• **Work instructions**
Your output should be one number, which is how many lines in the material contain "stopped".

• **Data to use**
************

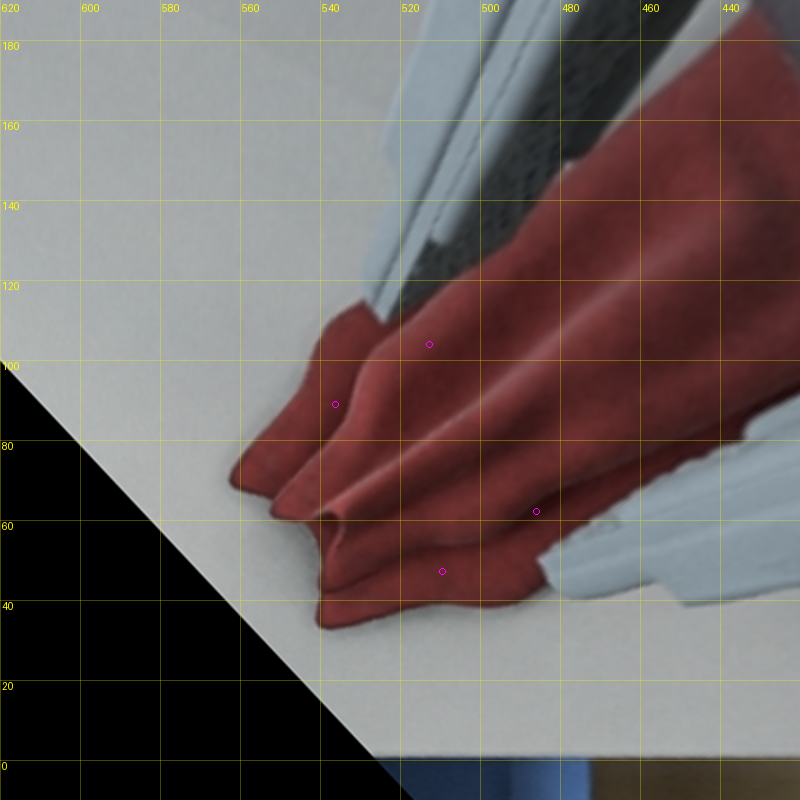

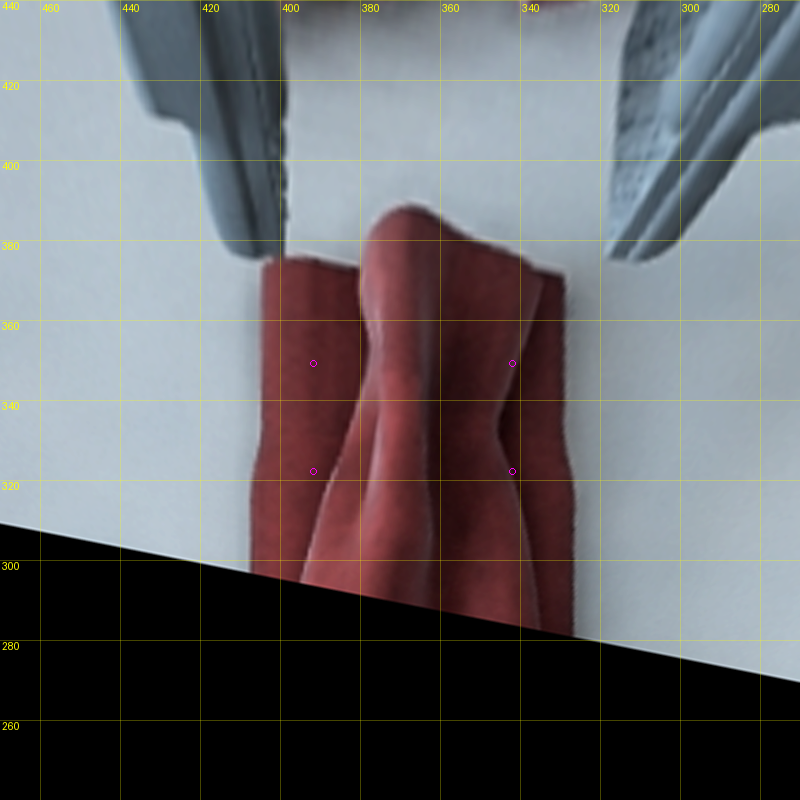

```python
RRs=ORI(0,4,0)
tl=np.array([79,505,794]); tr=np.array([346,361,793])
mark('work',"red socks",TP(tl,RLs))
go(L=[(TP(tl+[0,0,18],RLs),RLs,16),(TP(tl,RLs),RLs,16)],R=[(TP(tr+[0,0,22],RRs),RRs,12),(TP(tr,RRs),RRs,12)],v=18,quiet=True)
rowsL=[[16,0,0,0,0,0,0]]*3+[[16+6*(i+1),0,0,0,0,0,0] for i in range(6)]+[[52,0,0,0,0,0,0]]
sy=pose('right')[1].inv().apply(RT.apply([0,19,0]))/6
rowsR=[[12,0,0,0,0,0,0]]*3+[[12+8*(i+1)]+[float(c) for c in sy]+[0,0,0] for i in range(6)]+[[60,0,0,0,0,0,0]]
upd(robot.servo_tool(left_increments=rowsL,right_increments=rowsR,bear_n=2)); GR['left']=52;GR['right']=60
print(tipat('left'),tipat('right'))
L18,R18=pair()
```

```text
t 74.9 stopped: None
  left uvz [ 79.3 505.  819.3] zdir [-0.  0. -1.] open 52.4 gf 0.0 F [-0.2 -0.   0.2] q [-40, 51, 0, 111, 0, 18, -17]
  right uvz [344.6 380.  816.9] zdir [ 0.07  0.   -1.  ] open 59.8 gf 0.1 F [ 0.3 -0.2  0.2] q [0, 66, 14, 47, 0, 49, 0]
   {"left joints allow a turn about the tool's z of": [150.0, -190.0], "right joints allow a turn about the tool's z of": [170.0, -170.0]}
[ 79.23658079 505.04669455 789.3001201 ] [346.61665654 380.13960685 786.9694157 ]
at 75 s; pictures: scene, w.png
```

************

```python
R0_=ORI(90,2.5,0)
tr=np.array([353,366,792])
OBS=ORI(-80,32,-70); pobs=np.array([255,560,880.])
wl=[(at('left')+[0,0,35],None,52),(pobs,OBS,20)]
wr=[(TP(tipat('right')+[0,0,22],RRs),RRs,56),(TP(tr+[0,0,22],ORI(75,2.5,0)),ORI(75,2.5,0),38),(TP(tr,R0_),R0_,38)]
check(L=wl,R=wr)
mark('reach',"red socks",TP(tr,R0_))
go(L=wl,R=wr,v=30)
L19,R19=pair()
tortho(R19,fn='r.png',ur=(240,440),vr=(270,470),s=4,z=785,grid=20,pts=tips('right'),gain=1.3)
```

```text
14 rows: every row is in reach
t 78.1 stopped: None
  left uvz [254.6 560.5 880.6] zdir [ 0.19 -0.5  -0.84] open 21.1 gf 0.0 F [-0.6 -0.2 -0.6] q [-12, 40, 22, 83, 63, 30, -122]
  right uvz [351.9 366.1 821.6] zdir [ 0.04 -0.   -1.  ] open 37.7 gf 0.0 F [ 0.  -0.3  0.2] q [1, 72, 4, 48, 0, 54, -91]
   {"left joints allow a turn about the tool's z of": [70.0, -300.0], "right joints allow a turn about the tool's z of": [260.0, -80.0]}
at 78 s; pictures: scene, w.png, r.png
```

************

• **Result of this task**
2